Сдавать, однако, быстро начали – города, области, республики.
Чем объяснить при таком неожиданном обороте событий самоубийственное решение Сергея Федоровича Глазунова не уезжать, ведь тем самым он обрекал на смерть не только себя, но жену и ребенка? С немцами в Первую мировую воевал, уйдя на фронт, как мы помним, юношей-добровольцем. Пытался в 1941 году, когда объявили всеобщую мобилизацию, затем прием в ополчение, попасть на фронт. Но «белый билет» не дал хода не только в армию, но даже в народное ополчение. Сын не раз просыпался ночью, когда отец стонал от боли, от язвы желудка, принесенной с германской войны.
«Четыре часа я любовался дивной панорамой своего родного города.

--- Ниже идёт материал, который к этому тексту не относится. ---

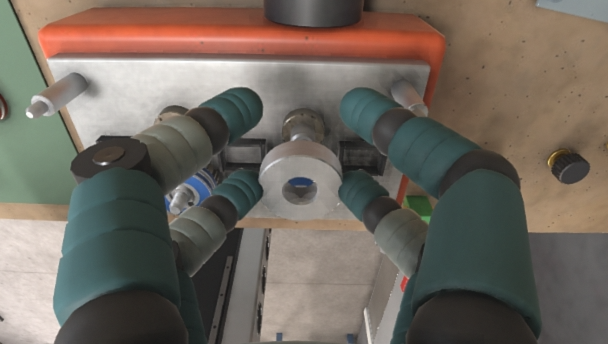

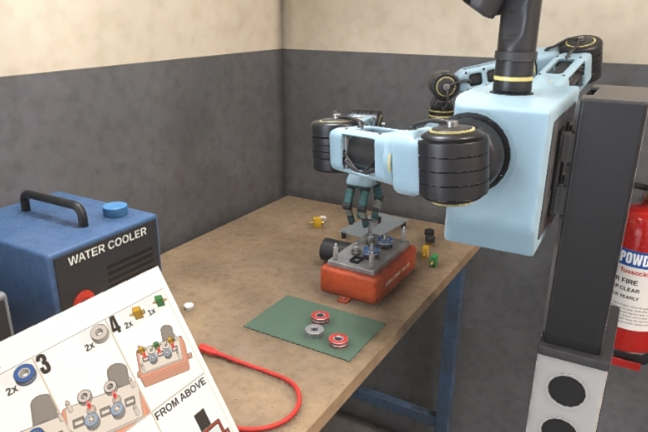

Никуда я из него не поеду. Если случится несчастье, пусть лучше вот тут, где-нибудь на набережной или в водах глубокой Невы, погибну… Но наш город, я твердо верю в это, не попадет в руки врага!»
Это цитата из дневника историка – директора архива Академии наук напечатана в «Блокадной книге», которую я прочитал перед тем, как начал расспрашивать художника о его страданиях в дни блокады. Мне хотелось не только рассказать об этом периоде жизни, но и разобраться в двух обстоятельствах. Первое. Почему семья не эвакуировалась. Второе, самое трудное. Чем объяснить, что Ольга Константиновна Глазунова осталась умирать одна, не уехала с сыном.

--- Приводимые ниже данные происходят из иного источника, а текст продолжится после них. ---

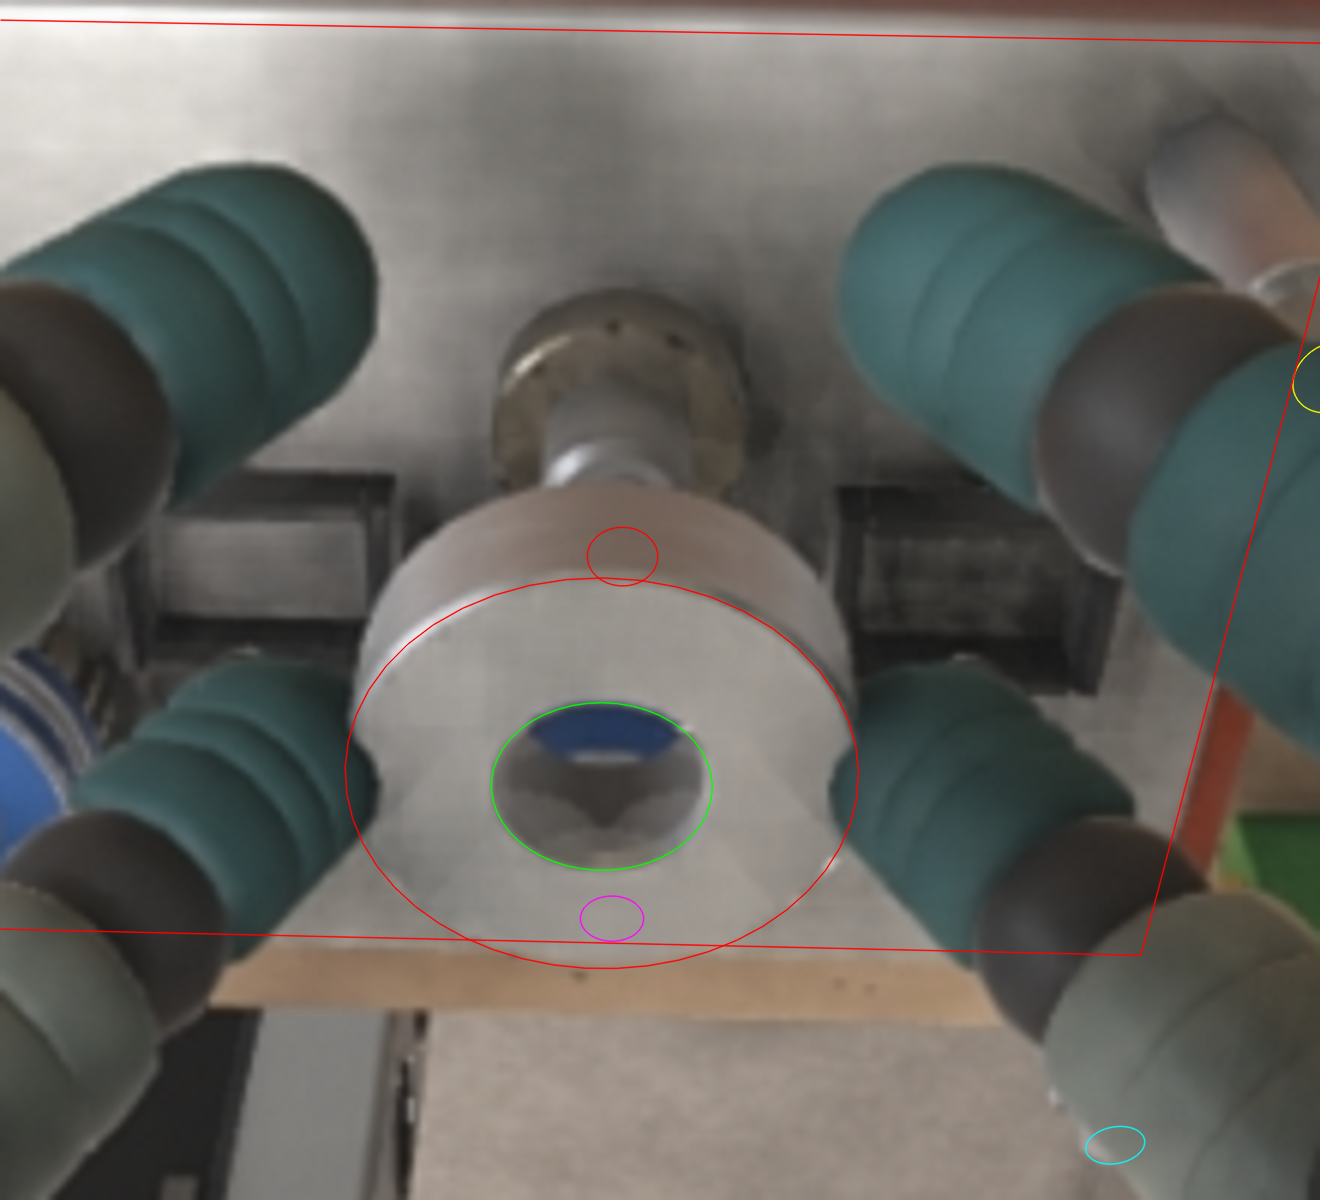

Сергей Глазунов думал так же, как его коллега-историк, которого я процитировал. Сыну же сказал: «Мы немцев победим обязательно. Отсюда никуда не уедем».
– И я б не уехал! – прокомментировал давнее решение отца сын. – Если бы сейчас китайцы осадили Москву, я бы никуда не тронулся.
Еще ему запомнились такие слова отца:
– Это моя родина, мой город, я буду драться до последнего.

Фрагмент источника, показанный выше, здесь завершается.